Although there are plenty of examples for polymerization on surfaces,24,25 the modification of copolymer structures, or networks, anchored inside the pores of photonic crystals is still scarce in the literature. One example was shown by Voelcker and co-workers26 where surface initiated polymerization of poly(N-isopropyl acrylamide) inside the pores of porous silicon was achieved through Atom Transfer Radical Polymerization (ATRP) where the initiator was immobilized through silane chemistry on oxidised silicon. However, this method is not suitable for our purpose as the oxide layer within the PSi is not sufficiently stable in aqueous solution, under the timescales of the enzymatic measurements, resulting in signal drift.27 One way to maintain the optical integrity of the PSi is through passivation of the silicon via hydrosilylation.28 Previous studies by us have also shown that hydrosilylation with 1,8-nonadiyne opened up the possibility of further modification of the pores with “click” chemistry.29–31 In this work, building on our surface chemistry,29–31 the PSi was further modified with a synthetic polymer–peptide network.

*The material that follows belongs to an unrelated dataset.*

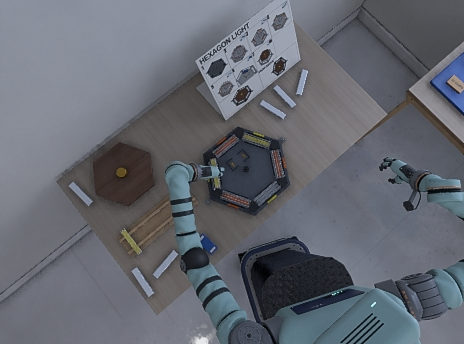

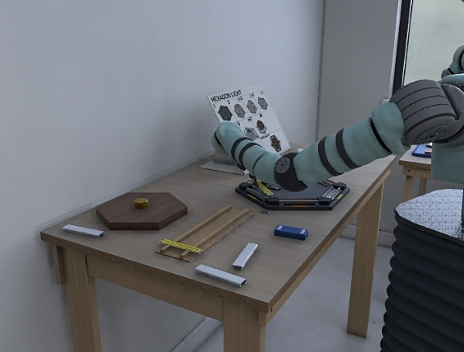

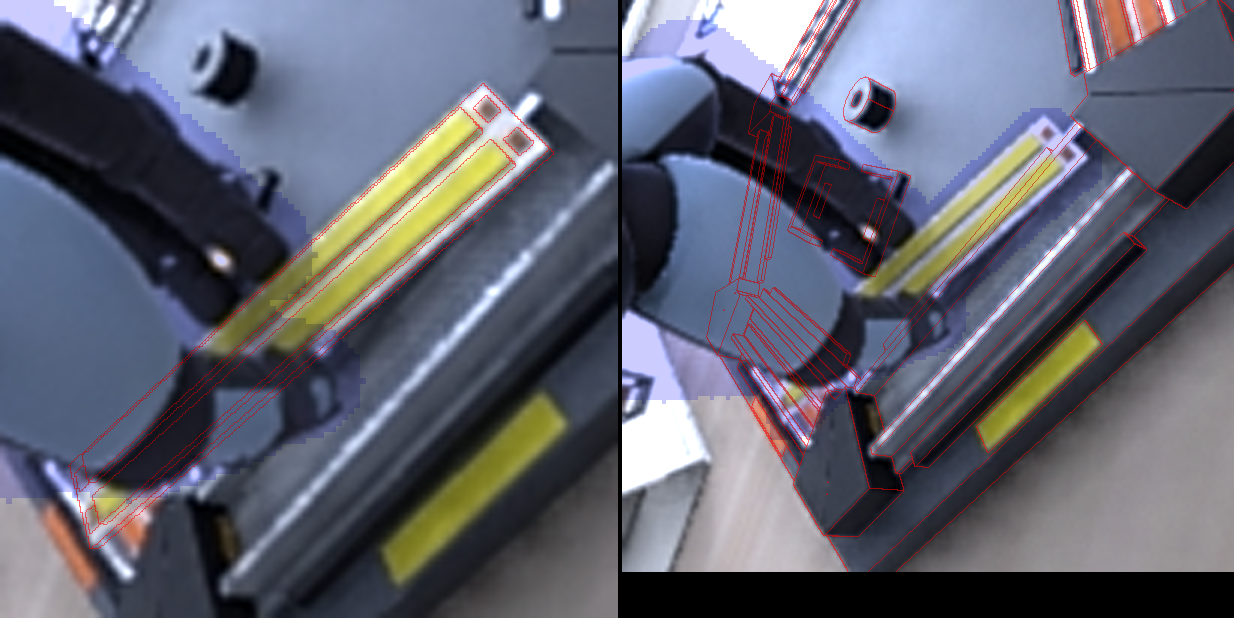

An anti-fouling polymer, P1 poly(oligoethylene glycol acrylate-stat-acrylic acid)N3, and a sacrificial polymer, P2 poly(hydroxyethyl acrylate-stat-N-hydroxysuccinimide ester acrylate), were synthesized via Cu(0)-mediated polymerization.32–34 The enzymatically degradable polymeric network was immobilized within the pores of PSi by first “clicking” P1 to an alkyne modified PSi surface, followed by immobilization of a peptide with diamine functionalities, and then the attachment of P2. These surfaces were then tested for their performance as an optical biosensor.

Materials and methods

Ethyl-2-bromoisobutyrate (EbiB, Aldrich, 98%), copper(II) bromide (Sigma-Aldrich, 99%), tris(2-(dimethylamino)ethyl)amine (Me6TREN) (Sigma-Aldrich, 99%), tetrahydrofuran (THF, Sigma, 99%), monomer acrylic acid N-hydrosuccinimide ester (Sigma-Aldrich, 99%) and dimethyl sulphoxide (DMSO, UNIVAR, AR) were all used as received. Copper wire (diameter = 1.25 mm) was activated by washing in sulfuric acid for 10 min. Tris(2-(dimethylamino)ethyl)amine (Me6TREN) (Sigma-Aldrich, 99%) was used as received. Monomers oligo(ethylene glycol) methyl ether acrylate (OEGA480) and hydroxyethyl acrylate (HEA) (Sigma-Aldrich, 99%) were de-inhibited by percolating over a column of basic alumina (Ajax, AR). Prime grade single-side polished silicon wafers, 100-oriented (〈100〉 ± 0.05°), p-type (boron), 500–550 μm thick, 0.001–0.0015 Ω cm resistivity as provided by suppliers, were obtained from SILTRONIX (Archamps, France).

Experimental procedure

Polymerization of P1 and P2

Cu(0)-mediated polymerization of the copolymer poly(oligo ethylene glycol methyl ether acrylate-stat-acrylic acid)-N3P1. In a typical polymerization, oligo(ethylene glycol) methyl ether acrylate (OEGA480, 2.5 g, 5.21 × 10−03 mol), tert-butyl acrylate (tBA, 0.4 g, 3.12 × 10−03 mol), DMSO (4 mL), EBiB (64 μL), Me6TREN(12 μL), and CuBr2 (7 mg) were charged to a polymerization flask fitted with a rubber septum and the mixture was degassed with nitrogen purging for 30 min. A slight positive pressure of nitrogen was then applied and the pre-activated copper wire (0.5 cm) was carefully added under a nitrogen blanket. The polymerization flask was then resealed and polymerized at room temperature for 24 h. Samples of the reaction were carefully removed for 1H NMR and GPC analysis. The samples for 1H NMR were simply diluted with CDCl3 while samples for GPC were first diluted with THF and then passed over an aluminium oxide column to remove metal salts.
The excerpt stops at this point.